Data from: Ecological niche and phylogeny explain distribution of seed mass in the Central European flora

Seed size is a crucial life-history trait determining the amount of reserves that are available to establishing seedlings. The most frequently observed patterns in seed size distribution are a higher frequency of large-seeded species in shaded habitats and a positive correlation of seed size with plant size. We analysed to what extent realised niche dimensions, as expressed by Ellenberg indicator values and plant functional traits such as plant height and life form, explained seed mass variation in the Central European flora. By including information on phylogenetic relatedness of the species, not only contemporary ecology but also the evolutionary history of plant species could be taken into account. Seed mass evolution was slow and was best explained by selection-inertia models with multiple adaptive peaks as a function of either habitat or life form. The highest seed mass optima were observed in the deciduous forest and saltwater and seashore habitats, and in phanerophytes in case of models with optima as a function of life form. The analyses showed that Ellenberg values were more important than habitat and life form in explaining seed mass distribution in the Central European flora. The often observed relation between shade and large seeds was also evident in our study, but we found an equally important relation between large seeds and drought and a positive relation between seed mass and salinity. Our results indicate that not only plant size and competition for light but a complex set of factors influence the ecology of seed size, and that a more precise delineation of species' niches improves the understanding of seed size evolution.

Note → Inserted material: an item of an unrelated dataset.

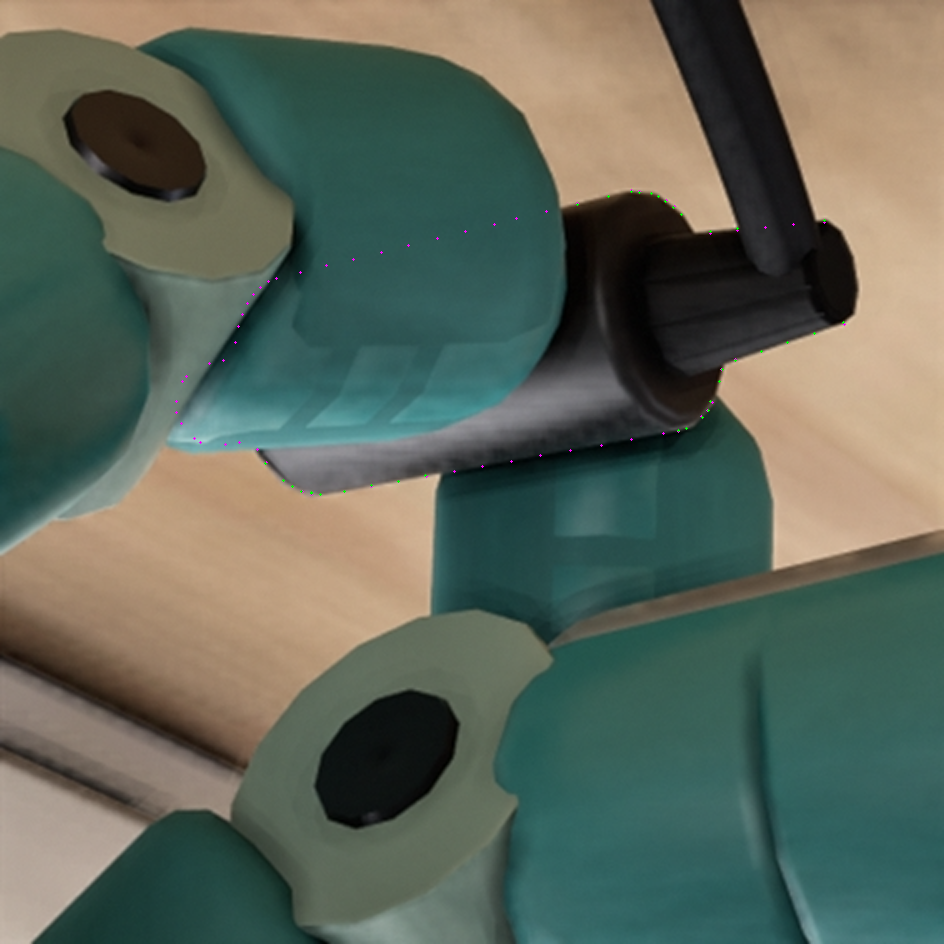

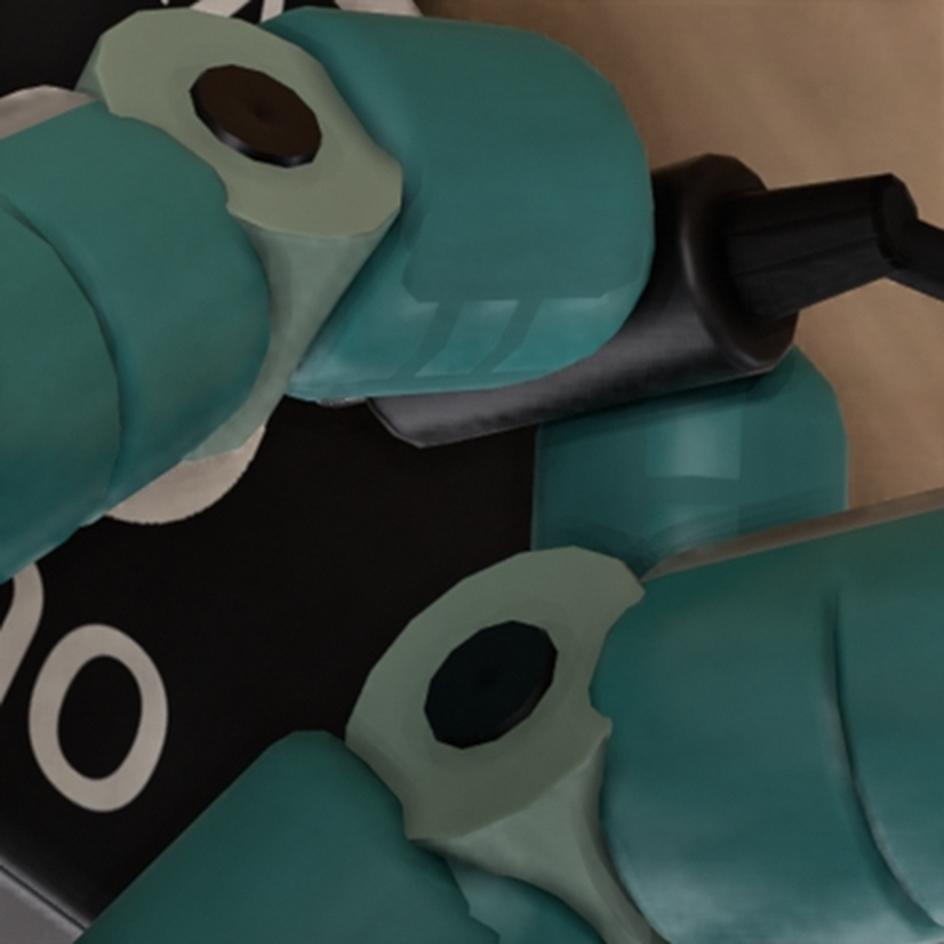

种子大小是决定幼苗建成时可利用贮藏物质多寡的关键生活史性状。目前学界已广泛观测到的种子大小分布格局包括：荫生生境中大种子物种的占比更高，以及种子大小与植株体型呈正相关。本研究以中欧植物区系为研究对象，分析了以埃伦贝格指示值（Ellenberg indicator values）、植株高度、生活型（life form）等植物功能性状（plant functional traits）所表征的实际生态位维度（realized niche dimensions）在多大程度上解释了种子质量的变异。通过纳入物种的系统发育亲缘关系（phylogenetic relatedness）信息，本研究不仅可考量当代生态学因素，还能纳入植物物种的演化历史。种子质量的演化速率较为缓慢，最适合用以生境或生活型为变量、带有多个适应峰（adaptive peaks）的选择-惯性模型（selection-inertia models）来解释。当模型以生境或生活型为最优值变量时，落叶林、盐水生境与海岸生境中的种子质量最优值最高，生活型分类下的高位芽植物（phanerophytes）亦是如此。分析结果表明，在中欧植物区系中，埃伦贝格指示值相较于生境与生活型，能更好地解释种子质量的分布格局。本研究不仅印证了荫蔽环境与大种子之间的常见关联，还发现大种子与干旱环境之间存在同等重要的关联，且种子质量与盐度呈正相关。本研究结果显示，影响种子大小生态学特征的不仅有植株体型与光竞争，还有一系列复杂因素；对物种生态位的精准划分，能够加深我们对种子大小演化的理解。